Las principales responsabilidades éticas de la empresa con los trabajadores y la comunidad son:

  • Servir a la sociedad con productos útiles y en condiciones justas.
  • Crear riqueza de la manera más eficaz posible.
  • Respetar los derechos humanos con unas condiciones de trabajo dignas que favorezcan la seguridad y salud laboral y el desarrollo humano y profesional de los trabajadores.
  • Procurar la continuidad de la empresa y, si es posible, lograr un crecimiento razonable.
  • Respetar el medio ambiente, evitando en lo posible cualquier tipo de contaminación, minimizando la generación de residuos y racionalizando el uso de los recursos naturales y energéticos.
  • Cumplir con rigor las leyes, reglamentos, normas y costumbres, respetando los legítimos contratos y compromisos adquiridos.
  • Procurar la distribución equitativa de la riqueza generada.[5]
  • Seguimiento del cumplimiento de la legislación por parte de la empresa.
  • Mantenimiento de la ética empresarial y lucha contra la corrupción.

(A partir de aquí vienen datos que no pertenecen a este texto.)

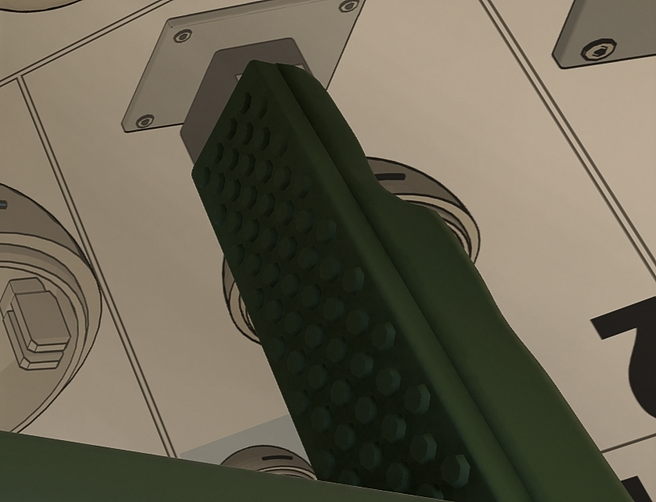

  • Supervisión de las condiciones laborales y de salud de los/as trabajadores.
  • Seguimiento de la gestión de los recursos y los residuos.
  • Revisión de la eficiencia energética de la empresa.
  • Correcto uso del agua.
  • Lucha contra el cambio climático.
  • Evaluación de riesgos ambientales y sociales.
  • Supervisión de la adecuación de la cadena de suministro.
  • Diseño e implementación de estrategias de asociación y colaboración de la empresa.
  • Implicar a los consumidores, comunidades locales y resto de la sociedad.
  • Implicar a los empleados en las buenas prácticas de RSE
  • Marketing y construcción de la reputación corporativa.
  • Mejorar las posibilidades y oportunidades de la comunidad donde se establece la empresa.

El capitalismo socialmente responsable[7] se basa en la responsabilidad social corporativa de las empresas.